Жаль, но сопровождающие их солдаты не знали этого человека так хорошо, как Влад. Они не поверили бы в подобное без доказательств. На поиски доказательств нет времени, как и нет времени вдалбливать факты в головы вооруженных людей. Вот-вот должно было произойти нечто, что перевернет ситуацию с ног на голову.
Немного ранее Влад нашел трех сторонников, верящих в способность разумной амальгамы спасти их. Пусть они ему и не целиком поверили, и могли предать в любой момент, все же Влад был рад хоть какой-то поддержке. Ведь та кто поддерживала его ранее больше не могла с ним быть. Она лежала в забытье, и сама нуждалась в помощи.

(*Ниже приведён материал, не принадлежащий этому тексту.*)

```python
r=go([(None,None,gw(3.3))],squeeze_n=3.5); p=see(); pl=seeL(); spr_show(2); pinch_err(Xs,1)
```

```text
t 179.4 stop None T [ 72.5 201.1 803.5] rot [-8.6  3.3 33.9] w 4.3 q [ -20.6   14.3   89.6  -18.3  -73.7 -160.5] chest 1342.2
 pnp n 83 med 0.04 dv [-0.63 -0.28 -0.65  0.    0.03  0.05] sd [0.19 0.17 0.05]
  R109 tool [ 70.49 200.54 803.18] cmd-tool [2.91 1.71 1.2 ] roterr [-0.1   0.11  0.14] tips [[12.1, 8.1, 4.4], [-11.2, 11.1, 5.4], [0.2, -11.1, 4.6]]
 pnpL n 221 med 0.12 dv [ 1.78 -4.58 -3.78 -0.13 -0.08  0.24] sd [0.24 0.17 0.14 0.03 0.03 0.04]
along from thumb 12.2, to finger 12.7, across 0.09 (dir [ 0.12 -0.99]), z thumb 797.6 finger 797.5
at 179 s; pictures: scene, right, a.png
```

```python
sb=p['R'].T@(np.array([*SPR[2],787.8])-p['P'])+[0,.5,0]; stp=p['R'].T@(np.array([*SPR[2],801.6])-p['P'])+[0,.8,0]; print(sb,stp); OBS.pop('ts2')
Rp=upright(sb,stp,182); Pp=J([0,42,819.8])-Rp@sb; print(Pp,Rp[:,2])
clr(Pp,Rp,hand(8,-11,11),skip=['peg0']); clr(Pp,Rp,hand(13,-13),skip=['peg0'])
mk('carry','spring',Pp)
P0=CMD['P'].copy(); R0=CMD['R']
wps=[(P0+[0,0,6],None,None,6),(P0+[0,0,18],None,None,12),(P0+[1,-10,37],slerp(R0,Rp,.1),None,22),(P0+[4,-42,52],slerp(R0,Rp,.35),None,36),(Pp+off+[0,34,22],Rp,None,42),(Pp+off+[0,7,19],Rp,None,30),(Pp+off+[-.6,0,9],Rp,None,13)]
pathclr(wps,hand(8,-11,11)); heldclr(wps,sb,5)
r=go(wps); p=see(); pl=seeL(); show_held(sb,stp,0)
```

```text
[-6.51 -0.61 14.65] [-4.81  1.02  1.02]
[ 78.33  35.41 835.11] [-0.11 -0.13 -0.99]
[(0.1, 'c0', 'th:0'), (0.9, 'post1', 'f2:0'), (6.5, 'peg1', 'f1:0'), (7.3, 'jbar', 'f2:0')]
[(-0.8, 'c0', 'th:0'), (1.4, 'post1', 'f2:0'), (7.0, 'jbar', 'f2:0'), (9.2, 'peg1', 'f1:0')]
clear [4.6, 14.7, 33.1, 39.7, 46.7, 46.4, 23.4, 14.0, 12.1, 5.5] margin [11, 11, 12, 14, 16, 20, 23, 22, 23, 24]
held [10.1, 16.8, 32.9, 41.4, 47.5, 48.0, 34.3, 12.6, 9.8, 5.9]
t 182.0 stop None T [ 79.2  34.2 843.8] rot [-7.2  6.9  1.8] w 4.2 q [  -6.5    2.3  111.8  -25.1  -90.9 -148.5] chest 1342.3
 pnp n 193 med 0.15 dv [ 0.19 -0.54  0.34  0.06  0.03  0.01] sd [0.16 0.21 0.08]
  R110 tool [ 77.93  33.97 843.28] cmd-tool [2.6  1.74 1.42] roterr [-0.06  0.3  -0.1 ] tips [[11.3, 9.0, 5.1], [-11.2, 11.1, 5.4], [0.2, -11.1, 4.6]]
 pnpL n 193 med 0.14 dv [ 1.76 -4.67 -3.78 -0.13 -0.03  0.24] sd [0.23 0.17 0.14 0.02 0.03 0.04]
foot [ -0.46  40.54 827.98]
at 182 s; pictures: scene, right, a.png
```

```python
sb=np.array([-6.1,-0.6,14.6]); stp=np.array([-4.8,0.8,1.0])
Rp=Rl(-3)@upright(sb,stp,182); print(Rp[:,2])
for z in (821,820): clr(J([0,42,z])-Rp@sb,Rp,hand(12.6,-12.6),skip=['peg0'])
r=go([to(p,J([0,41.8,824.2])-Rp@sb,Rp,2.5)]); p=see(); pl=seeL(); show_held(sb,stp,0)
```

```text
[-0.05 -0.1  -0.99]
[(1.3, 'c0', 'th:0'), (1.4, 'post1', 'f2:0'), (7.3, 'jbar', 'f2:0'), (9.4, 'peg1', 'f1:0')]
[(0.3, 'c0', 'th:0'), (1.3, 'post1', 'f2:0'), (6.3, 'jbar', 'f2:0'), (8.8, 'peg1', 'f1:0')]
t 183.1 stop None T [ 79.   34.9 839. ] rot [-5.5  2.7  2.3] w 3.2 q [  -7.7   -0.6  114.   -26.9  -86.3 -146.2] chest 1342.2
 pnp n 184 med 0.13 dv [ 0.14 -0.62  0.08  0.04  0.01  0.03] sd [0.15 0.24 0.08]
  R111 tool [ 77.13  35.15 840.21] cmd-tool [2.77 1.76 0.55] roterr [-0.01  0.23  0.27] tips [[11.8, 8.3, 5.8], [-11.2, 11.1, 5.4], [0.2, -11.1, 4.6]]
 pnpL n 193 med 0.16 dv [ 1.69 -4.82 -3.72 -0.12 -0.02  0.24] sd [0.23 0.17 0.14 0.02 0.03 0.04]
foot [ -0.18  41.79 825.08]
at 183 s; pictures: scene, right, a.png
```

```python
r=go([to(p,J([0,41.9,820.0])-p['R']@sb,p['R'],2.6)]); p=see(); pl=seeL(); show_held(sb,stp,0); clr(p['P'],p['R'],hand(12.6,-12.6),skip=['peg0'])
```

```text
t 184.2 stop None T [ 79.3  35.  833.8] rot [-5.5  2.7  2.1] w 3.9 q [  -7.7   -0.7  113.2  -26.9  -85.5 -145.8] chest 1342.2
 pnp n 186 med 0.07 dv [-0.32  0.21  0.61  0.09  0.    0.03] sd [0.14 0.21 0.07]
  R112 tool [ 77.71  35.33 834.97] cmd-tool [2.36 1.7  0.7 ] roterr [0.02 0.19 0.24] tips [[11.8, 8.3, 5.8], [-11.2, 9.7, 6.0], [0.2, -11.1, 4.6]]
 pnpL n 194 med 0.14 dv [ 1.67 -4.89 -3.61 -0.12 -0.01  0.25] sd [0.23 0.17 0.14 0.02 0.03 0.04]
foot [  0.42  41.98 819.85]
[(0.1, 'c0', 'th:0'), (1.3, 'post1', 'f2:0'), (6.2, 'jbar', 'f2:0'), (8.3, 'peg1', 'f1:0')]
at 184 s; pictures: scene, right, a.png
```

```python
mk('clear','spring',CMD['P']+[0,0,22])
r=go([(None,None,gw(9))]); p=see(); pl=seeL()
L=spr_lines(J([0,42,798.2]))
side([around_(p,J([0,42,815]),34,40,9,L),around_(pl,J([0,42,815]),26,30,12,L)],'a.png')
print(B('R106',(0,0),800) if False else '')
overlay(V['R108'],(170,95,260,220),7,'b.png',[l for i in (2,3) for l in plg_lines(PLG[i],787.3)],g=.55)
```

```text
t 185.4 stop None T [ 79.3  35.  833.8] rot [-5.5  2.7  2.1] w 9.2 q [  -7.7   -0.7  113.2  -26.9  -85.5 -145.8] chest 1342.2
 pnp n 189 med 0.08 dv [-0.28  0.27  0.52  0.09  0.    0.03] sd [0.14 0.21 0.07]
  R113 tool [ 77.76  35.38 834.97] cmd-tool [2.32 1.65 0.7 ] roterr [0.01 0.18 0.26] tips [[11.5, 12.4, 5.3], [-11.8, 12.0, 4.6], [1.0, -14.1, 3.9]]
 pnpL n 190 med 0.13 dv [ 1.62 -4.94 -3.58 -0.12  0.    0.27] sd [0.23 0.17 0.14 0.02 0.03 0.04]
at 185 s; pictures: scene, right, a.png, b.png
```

Все что мог солдат уже сделал. Единственно что его останавливало от убийства Стаса – это Кара, которая желала течь по течению.
Через час Рекс открыл дверь комнаты наполненной газом. Он трусливо мялся на входе и не решался войти вслед за солдатами несущими спящую амальгаму. Затем шел следом по коридорам, трясущимися руками держал оружие и жалел, что навязался в это путешествие.
Женщину положили в центр аппарата, который занимал одну комнату целиком. Очень большая машина напоминающая барабан стиральной машины. Барабан состоял из десятков неперекрещивающихся друг с другом ободков. Они смещались, окружали и казалось будто комната — это металлическое яблоко с накинутой поверх нее полосками срезанной кожурой.
Дверь закрылась, ободки барабана закружились – машина включена.
Далее претворятся Каре не имело смысла, и она поднялась с пола.